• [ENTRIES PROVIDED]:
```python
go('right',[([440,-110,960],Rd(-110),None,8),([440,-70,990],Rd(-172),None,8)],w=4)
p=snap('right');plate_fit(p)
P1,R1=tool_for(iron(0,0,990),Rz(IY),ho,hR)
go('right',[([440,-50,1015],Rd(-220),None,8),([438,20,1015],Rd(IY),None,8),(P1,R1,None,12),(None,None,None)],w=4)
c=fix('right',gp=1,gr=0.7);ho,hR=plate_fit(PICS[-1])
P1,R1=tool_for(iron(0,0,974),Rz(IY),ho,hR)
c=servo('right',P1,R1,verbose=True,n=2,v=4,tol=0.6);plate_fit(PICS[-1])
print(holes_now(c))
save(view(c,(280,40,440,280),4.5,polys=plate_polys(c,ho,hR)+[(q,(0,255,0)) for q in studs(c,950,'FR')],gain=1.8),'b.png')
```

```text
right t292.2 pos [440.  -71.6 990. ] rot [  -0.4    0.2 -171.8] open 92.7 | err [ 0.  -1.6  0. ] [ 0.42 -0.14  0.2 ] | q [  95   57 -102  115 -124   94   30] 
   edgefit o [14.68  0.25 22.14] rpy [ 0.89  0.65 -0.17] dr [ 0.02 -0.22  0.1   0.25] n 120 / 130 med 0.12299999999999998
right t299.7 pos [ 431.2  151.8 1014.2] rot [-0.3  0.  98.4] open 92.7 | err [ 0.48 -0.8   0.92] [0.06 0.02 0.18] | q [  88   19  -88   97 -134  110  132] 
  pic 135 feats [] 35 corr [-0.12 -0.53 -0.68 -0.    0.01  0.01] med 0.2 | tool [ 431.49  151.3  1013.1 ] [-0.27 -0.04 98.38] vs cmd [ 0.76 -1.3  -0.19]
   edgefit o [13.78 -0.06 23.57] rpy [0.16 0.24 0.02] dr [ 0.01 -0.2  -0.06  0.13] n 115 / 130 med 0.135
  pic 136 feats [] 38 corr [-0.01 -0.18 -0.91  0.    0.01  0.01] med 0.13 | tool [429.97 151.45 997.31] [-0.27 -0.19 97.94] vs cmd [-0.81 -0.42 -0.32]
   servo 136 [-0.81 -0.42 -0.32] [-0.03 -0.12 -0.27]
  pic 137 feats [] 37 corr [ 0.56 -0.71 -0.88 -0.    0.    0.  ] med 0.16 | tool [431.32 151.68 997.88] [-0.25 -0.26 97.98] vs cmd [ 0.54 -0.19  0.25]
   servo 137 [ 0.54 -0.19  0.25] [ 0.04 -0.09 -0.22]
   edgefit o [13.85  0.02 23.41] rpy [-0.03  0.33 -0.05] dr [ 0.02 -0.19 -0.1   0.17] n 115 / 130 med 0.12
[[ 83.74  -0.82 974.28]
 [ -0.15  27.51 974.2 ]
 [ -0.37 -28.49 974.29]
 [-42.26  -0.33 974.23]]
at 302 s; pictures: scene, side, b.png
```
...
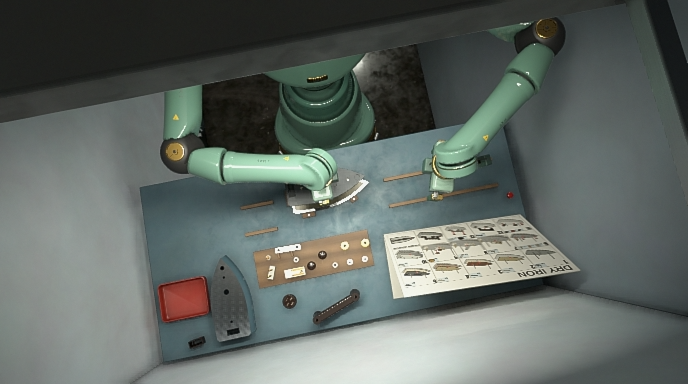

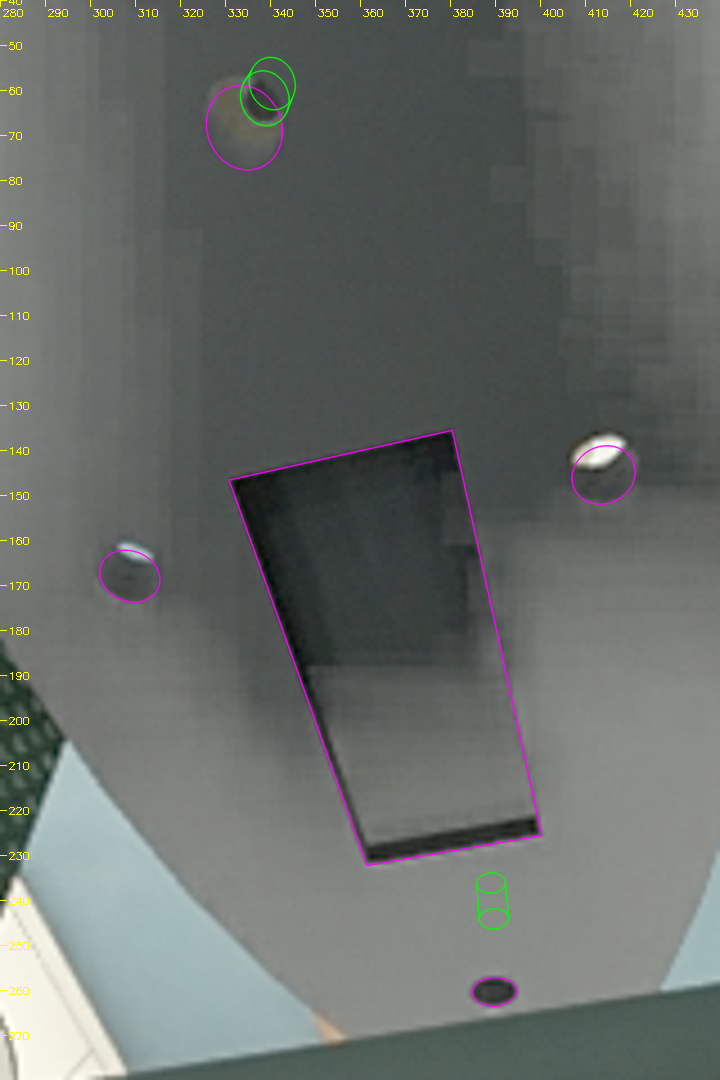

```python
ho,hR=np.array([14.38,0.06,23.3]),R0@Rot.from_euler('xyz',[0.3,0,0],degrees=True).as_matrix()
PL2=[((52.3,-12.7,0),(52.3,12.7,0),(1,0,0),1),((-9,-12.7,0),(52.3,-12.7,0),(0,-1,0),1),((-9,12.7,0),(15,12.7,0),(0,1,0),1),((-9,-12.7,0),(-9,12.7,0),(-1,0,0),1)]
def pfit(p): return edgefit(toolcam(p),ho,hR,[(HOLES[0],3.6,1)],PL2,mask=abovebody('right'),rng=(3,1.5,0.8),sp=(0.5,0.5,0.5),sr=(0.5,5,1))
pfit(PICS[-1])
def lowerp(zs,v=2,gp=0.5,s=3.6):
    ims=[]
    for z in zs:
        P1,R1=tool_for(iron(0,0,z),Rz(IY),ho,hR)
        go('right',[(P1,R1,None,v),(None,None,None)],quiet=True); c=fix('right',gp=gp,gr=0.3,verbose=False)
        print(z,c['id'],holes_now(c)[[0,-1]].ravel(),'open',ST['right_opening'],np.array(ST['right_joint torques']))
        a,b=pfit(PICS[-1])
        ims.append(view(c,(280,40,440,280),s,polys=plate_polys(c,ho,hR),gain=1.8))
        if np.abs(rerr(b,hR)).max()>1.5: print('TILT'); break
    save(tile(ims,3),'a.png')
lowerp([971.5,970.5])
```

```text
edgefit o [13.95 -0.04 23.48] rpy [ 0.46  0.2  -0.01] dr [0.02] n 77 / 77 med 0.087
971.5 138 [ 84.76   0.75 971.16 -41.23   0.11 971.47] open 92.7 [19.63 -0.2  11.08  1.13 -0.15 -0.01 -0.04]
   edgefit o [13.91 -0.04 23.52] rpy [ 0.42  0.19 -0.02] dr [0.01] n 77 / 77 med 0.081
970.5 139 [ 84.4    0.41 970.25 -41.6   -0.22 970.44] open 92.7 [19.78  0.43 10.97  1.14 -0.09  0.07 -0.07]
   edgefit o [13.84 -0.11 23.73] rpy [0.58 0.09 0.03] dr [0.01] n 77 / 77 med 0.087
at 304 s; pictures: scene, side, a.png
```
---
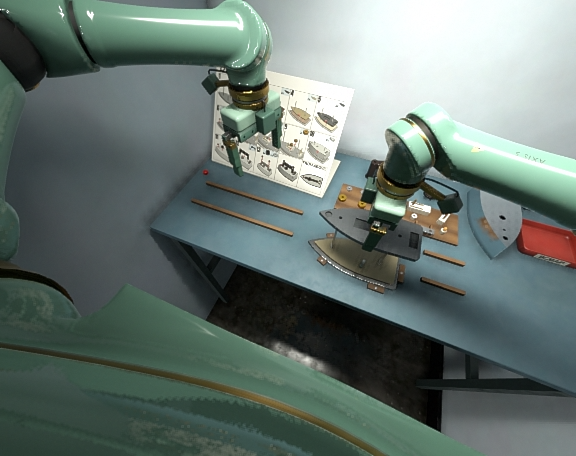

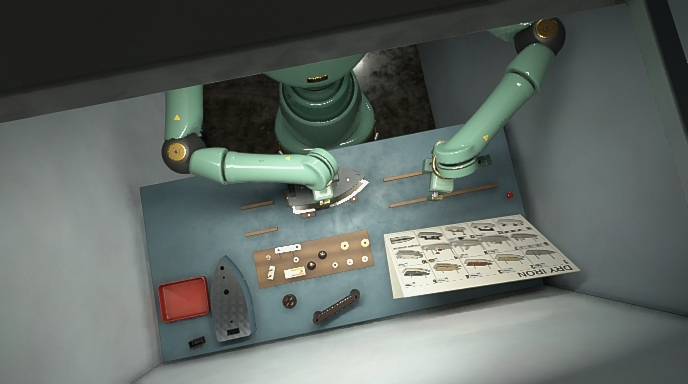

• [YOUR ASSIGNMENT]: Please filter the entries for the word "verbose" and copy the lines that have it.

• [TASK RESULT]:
c=servo('right',P1,R1,verbose=True,n=2,v=4,tol=0.6);plate_fit(PICS[-1])
        go('right',[(P1,R1,None,v),(None,None,None)],quiet=True); c=fix('right',gp=gp,gr=0.3,verbose=False)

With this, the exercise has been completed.